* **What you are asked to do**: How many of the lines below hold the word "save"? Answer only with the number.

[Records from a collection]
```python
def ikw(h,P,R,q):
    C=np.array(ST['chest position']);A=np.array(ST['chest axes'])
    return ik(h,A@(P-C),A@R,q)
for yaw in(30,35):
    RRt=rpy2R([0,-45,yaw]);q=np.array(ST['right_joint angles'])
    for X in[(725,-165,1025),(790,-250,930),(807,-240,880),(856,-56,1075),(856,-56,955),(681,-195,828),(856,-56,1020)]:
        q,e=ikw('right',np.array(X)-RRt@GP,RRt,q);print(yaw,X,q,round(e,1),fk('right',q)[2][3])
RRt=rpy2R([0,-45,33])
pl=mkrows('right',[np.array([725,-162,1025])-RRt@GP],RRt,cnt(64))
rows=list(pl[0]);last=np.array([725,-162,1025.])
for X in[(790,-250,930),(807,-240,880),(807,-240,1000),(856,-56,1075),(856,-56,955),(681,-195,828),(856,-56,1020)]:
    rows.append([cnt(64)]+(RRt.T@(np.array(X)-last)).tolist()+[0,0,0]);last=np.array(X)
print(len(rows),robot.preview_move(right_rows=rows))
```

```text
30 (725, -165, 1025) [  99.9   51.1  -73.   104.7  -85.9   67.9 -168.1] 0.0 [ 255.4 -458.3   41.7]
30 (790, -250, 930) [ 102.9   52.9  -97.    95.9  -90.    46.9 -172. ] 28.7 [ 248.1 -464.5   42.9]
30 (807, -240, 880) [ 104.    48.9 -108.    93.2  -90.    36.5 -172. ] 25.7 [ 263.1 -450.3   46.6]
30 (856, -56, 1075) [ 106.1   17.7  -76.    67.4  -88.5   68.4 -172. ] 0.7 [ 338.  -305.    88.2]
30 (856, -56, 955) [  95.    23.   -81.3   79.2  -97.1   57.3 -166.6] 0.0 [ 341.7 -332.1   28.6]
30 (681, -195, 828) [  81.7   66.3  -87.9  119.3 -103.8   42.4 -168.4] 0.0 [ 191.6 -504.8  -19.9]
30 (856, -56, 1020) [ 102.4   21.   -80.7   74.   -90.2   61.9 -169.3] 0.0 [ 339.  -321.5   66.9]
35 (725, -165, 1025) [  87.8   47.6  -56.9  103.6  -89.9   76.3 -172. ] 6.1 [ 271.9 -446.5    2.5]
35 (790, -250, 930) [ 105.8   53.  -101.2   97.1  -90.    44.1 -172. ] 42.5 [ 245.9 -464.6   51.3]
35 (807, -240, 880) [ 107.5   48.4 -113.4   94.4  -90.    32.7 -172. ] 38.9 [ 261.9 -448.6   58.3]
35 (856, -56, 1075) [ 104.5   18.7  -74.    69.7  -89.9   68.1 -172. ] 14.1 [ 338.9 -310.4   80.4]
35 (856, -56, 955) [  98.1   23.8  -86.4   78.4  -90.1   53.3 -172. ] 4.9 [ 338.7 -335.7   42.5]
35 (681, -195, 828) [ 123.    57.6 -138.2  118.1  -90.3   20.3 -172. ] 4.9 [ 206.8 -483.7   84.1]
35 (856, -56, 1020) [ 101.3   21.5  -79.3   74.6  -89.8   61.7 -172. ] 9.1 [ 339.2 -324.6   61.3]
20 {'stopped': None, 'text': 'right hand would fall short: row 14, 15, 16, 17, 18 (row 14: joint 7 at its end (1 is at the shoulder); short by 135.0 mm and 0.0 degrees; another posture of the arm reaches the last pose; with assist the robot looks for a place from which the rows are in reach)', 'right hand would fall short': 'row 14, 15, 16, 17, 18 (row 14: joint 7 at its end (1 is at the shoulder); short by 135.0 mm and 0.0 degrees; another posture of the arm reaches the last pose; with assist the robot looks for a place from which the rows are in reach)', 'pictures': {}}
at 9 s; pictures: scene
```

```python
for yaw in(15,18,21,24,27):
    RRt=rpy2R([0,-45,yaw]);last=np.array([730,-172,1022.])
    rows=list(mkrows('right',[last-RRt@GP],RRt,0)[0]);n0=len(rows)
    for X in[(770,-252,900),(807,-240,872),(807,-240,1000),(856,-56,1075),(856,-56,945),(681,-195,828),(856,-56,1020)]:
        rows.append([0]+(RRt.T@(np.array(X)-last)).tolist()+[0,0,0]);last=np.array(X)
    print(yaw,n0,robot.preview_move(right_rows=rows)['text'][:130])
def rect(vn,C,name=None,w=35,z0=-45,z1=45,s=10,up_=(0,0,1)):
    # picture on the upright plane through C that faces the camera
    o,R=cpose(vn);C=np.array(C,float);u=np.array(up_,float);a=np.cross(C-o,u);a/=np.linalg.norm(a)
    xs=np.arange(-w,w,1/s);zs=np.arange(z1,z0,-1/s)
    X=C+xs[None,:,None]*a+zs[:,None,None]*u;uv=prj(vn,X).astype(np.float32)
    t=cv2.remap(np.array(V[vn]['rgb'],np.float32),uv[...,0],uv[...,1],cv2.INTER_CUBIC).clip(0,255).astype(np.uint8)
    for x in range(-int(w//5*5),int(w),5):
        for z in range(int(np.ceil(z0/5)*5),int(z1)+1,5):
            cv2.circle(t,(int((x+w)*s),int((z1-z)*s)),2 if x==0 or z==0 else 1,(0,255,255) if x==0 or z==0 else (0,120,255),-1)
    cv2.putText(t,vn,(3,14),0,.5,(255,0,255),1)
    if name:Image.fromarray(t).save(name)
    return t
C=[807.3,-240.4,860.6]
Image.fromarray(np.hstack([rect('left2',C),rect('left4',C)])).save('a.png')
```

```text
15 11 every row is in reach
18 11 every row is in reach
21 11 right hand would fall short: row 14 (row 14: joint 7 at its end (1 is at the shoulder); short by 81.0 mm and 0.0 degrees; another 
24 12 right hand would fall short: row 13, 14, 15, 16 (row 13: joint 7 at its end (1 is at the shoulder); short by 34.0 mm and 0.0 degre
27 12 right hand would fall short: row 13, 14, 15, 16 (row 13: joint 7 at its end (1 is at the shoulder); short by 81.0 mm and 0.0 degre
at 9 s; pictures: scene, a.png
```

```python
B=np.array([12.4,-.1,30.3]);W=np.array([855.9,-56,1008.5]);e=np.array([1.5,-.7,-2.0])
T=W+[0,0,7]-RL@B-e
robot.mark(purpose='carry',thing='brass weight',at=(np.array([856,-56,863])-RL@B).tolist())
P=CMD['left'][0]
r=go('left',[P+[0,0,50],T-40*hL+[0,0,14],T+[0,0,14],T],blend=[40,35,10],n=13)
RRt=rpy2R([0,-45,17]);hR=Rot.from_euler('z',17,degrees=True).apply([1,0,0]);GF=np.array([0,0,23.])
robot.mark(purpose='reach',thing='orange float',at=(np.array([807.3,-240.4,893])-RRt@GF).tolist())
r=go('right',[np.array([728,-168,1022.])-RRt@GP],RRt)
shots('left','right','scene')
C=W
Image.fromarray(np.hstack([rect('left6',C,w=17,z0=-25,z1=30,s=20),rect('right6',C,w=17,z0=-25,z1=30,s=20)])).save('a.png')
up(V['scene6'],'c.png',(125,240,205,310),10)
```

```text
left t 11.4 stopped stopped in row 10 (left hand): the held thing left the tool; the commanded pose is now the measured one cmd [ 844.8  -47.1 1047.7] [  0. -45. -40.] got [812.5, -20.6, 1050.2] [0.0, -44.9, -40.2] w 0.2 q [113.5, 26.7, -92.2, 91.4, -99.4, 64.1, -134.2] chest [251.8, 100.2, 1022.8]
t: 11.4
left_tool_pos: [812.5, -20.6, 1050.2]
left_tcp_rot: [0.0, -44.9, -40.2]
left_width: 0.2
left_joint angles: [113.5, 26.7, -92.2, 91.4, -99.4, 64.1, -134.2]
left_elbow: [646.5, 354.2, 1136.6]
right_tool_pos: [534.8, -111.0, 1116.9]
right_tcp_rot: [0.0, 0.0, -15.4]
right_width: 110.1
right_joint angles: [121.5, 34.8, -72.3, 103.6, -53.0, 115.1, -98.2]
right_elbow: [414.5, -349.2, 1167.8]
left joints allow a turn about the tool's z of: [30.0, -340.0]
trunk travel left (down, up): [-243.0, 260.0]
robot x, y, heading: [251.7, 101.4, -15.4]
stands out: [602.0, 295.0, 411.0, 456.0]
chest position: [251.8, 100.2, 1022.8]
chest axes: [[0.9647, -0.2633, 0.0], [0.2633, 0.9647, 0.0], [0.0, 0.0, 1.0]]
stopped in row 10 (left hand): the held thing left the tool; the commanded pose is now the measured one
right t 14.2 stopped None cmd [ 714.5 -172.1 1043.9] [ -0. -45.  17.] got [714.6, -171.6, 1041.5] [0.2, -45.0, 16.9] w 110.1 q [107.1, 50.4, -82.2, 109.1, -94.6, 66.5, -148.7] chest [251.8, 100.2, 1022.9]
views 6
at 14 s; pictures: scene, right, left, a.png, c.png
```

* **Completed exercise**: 3